Never Give Up!

I can’t believe it’s the 9th already. Where does the time go? I had all these plans and hopes of being well on my way to my new lifestyle, but I haven’t really started yet. I woke up at 4:30 a.m. on Monday to workout, I walked 45 minutes on the treadmill. Sadly, I paid for it the following 3 days with a headache. I am feeling better now (knock on wood), but I have convinced myself that I need to lay off the early morning workouts for now. So with the mornings out, it’s up to me utilizing my precious time in the evenings to workout – instead of vegging out like I really want to do.

I know that I don’t want to let another month go by without me making any progress toward bettering myself. I don’t want another year to pass by with me stuck in the same place I’m at today. I want more, and I know that I’ll only get more if I bust my butt and get it done. I’m not only talking about losing weight, I want to change everything that’s holding me back. I feel that by being miserable with my job and unhappy when my house is messy and disorganized is only bringing me down. I’m starting to think that in order for me to change and become the person that I know I am, I must change everything that is pulling me down. I need to clear the cobwebs.

First things first: I need to begin working out, 4-6 days a week. Preferably for 30-60 minutes minimum of cardio + weight training, etc.

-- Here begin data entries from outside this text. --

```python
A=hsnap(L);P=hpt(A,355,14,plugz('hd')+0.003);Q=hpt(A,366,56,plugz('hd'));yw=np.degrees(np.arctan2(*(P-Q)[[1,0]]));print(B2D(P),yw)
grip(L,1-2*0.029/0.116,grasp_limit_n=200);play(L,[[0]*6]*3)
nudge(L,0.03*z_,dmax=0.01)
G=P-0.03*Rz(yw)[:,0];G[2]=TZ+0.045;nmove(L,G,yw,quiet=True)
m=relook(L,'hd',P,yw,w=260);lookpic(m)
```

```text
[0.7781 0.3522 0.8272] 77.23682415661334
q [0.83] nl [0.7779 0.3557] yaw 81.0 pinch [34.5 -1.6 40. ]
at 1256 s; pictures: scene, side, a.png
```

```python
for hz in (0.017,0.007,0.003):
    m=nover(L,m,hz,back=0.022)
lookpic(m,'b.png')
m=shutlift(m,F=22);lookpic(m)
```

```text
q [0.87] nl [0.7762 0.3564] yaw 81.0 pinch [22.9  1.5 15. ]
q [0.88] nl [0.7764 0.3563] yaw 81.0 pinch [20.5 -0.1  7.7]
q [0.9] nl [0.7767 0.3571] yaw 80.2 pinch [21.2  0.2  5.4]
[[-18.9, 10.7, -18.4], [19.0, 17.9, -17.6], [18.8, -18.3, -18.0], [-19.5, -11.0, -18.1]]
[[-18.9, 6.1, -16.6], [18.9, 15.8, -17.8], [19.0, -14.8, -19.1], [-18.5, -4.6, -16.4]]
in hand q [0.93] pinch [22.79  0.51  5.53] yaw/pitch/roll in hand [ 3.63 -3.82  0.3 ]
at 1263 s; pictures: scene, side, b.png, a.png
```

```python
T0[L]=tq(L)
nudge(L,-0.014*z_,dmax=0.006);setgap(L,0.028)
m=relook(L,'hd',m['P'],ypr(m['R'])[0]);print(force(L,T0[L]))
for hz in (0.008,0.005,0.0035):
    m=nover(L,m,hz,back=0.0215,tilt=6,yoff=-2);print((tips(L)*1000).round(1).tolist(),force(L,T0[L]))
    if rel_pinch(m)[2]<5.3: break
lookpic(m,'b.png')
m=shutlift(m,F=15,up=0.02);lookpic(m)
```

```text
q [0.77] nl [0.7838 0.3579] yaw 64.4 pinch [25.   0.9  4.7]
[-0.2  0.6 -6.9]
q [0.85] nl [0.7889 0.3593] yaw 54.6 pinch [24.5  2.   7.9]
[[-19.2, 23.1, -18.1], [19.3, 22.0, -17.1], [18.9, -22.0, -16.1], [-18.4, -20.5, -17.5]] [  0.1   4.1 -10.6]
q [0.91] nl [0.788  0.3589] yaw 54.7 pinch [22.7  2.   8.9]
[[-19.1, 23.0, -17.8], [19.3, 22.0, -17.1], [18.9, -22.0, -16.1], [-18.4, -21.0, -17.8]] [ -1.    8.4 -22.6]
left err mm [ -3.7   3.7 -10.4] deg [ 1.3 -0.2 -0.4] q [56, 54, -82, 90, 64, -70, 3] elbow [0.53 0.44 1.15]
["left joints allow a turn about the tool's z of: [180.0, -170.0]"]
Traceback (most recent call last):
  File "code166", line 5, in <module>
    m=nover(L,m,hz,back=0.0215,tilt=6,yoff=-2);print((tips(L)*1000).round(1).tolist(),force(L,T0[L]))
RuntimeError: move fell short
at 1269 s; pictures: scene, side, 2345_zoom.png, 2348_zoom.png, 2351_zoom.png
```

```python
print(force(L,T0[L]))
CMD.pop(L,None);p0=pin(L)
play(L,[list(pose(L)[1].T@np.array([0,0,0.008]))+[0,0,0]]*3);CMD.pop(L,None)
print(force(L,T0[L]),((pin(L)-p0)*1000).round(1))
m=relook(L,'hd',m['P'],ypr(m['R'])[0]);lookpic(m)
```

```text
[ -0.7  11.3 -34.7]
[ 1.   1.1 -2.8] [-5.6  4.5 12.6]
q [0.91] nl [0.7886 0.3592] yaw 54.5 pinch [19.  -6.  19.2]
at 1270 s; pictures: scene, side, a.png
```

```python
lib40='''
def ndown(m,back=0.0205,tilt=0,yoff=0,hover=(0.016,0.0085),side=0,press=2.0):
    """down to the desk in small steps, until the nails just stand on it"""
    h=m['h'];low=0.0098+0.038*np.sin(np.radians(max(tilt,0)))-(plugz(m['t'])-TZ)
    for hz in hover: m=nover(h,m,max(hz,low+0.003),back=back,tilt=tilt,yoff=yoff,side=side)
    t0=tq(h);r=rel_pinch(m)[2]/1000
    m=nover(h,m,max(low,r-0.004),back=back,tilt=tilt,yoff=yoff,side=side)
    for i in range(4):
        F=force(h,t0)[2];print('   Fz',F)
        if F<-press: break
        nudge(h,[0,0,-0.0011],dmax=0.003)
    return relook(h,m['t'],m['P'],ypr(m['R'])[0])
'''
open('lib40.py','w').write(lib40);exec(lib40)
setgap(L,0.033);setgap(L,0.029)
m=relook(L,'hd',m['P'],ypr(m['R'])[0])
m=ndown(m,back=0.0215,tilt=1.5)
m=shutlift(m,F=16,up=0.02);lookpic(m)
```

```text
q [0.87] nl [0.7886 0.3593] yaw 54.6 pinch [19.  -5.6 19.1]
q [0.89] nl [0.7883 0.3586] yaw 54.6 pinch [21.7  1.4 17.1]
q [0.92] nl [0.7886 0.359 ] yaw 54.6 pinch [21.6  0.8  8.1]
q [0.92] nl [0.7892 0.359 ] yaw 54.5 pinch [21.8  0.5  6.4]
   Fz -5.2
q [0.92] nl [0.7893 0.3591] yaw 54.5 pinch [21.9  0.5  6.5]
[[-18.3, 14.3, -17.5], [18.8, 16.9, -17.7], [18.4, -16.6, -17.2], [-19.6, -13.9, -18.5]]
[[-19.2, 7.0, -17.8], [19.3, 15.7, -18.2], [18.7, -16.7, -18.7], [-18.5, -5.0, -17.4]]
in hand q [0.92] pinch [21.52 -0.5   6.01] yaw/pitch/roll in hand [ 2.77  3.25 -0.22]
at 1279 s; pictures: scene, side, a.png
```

Equally important: My diet. When I say the word diet, I don’t mean I need to go on a crazy diet. I mean my way of eating (aka WOE). The food that I put in my mouth needs to change, along with the way I view food. I have a very unhealthy relationship with food and in order for anything to stick that needs to change.

I hope that by doing these two things I will begin to feel better and have more energy and gain confidence; which will then lead me to my next goals of tackling my professional life.

The key in all of this is to not give up. I always give up and I am beyond tired of being a quitter; Quiting is what got me to where I am today – Nowhere.

 out-greatest-weakness-lies-in

I am going to try again… and again… and again… until it sticks.